Nas redes sociais, entretanto, tudo aparece misturado. A notícia divide espaço com a propaganda. A informação aparece ao lado da opinião. O comentário pode ganhar a mesma aparência de uma reportagem. Um vídeo produzido por uma campanha pode chegar ao eleitor junto com uma matéria jornalística.
É justamente nesse ambiente que a presença do jornalismo profissional ganha importância.
O eleitor está no celular, mas não está necessariamente atrás de propaganda. Ele procura informação, acompanha notícias e tenta entender o que está acontecendo na disputa.
Entre os eleitores que não estão alinhados nem com Lula nem com Flávio Bolsonaro, o contato com o jornalismo é ainda maior: 81% viram conteúdo de veículos jornalísticos. É justamente nesse eleitorado menos preso aos dois grandes polos que a informação ganha peso especial.
Depois do jornalismo vêm os outros atores dessa nova disputa.
Os candidatos têm seus próprios canais. Os influenciadores transformaram seguidores em audiência política. Amigos e familiares compartilham opiniões. Grupos de WhatsApp e Telegram formam redes fechadas de circulação de informação.

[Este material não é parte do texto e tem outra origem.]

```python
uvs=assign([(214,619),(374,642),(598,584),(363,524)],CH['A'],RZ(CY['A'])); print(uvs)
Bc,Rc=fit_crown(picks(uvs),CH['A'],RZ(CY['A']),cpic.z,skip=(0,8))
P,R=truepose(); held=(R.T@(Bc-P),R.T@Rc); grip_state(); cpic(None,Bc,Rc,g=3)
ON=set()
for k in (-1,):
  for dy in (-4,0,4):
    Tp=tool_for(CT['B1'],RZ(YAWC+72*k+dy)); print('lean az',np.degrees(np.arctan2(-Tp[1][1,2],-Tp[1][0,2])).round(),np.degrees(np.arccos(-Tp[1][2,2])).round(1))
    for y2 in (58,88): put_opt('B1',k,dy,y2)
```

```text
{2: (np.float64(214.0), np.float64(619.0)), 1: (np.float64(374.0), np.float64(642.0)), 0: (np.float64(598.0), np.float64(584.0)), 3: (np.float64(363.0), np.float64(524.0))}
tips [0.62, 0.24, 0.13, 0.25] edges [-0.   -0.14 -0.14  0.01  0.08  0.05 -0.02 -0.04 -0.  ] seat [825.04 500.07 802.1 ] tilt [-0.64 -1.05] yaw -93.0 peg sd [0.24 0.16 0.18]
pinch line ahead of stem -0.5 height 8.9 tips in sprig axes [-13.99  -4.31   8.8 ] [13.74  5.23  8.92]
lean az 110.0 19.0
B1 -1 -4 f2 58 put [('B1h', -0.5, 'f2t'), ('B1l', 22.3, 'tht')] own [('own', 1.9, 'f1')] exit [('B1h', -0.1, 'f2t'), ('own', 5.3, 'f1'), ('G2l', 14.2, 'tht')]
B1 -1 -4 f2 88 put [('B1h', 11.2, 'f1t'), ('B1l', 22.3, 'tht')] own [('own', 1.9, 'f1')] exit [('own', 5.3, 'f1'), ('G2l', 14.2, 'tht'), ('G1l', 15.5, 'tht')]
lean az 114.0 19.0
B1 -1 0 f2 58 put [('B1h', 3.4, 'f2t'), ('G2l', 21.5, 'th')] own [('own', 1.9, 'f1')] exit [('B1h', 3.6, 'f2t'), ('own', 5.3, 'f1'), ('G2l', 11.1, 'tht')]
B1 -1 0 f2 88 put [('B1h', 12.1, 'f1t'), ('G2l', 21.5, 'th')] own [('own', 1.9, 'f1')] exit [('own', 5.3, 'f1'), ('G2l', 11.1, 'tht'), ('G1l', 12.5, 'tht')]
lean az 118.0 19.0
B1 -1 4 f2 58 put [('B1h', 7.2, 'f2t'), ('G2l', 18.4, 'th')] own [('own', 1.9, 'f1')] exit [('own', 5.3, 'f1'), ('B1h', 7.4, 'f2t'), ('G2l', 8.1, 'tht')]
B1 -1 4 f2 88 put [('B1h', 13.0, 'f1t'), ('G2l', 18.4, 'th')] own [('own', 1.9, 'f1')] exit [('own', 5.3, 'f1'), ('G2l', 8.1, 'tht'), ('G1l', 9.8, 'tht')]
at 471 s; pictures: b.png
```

Todos querem a atenção do eleitor.
Mas o jornalista tem uma missão diferente: informar.
A pesquisa também mostra que os caminhos da informação mudam conforme o eleitor. Entre os eleitores de Flávio Bolsonaro, 68% tiveram contato com conteúdo de influenciadores, contra 55% entre os eleitores de Lula. Nos grupos de WhatsApp e Telegram, a diferença também aparece: 55% contra 43%.
Isso não significa que esses conteúdos tenham necessariamente mudado o voto. A pesquisa mede o contato do eleitor com as mensagens eleitorais. Mas revela uma guerra cada vez mais sofisticada pela atenção do brasileiro.
E as campanhas já entenderam isso.
A disputa não acontece somente no palanque, no rádio, na televisão ou no horário eleitoral. Acontece também na tela do telefone, onde o eleitor recebe uma notícia, depois um vídeo de candidato, em seguida uma opinião de influenciador e, logo depois, uma mensagem enviada por alguém da família.
Tudo em poucos segundos.
A diferença é que o jornalismo profissional precisa sobreviver justamente nesse ambiente sem abrir mão daquilo que o diferencia: apuração, responsabilidade e compromisso com os fatos.
A eleição de 2026 mostra que a influência não está concentrada em uma única fonte. O eleitor está sendo disputado por todos os lados.
Mas o Datafolha deixa uma fotografia importante: antes dos influenciadores, antes dos grupos de mensagens e até mesmo antes dos próprios candidatos, estão os veículos jornalísticos e os jornalistas.
Isso não significa que o jornalista decide a eleição.
Significa que ele continua sendo uma das principais portas pelas quais o eleitor entra na informação eleitoral.
E isso tem peso.
A urna continua sendo o destino final. Mas antes dela existe uma longa estrada de notícias, entrevistas, opiniões, vídeos, debates, denúncias, explicações e informações.
Nessa estrada, o jornalista continua na linha de frente.
E talvez essa seja a principal mensagem desta pesquisa: em uma eleição onde todo mundo quer falar, o eleitor ainda procura quem tem a responsabilidade de fazer notícia.
Influenciadores virão depois. Candidatos virão depois. Grupos de mensagens virão depois.
Primeiro vem a notícia.
E, quando a notícia é séria, quem está por trás dela precisa ser reconhecido, valorizado e, sobretudo, protegido.
Fonte: Datafolha, pesquisa realizada em 1º e 2 de setembro de 2026, com 2.002 eleitores em 125 municípios, registrada no TSE sob o código BR-03669/2026.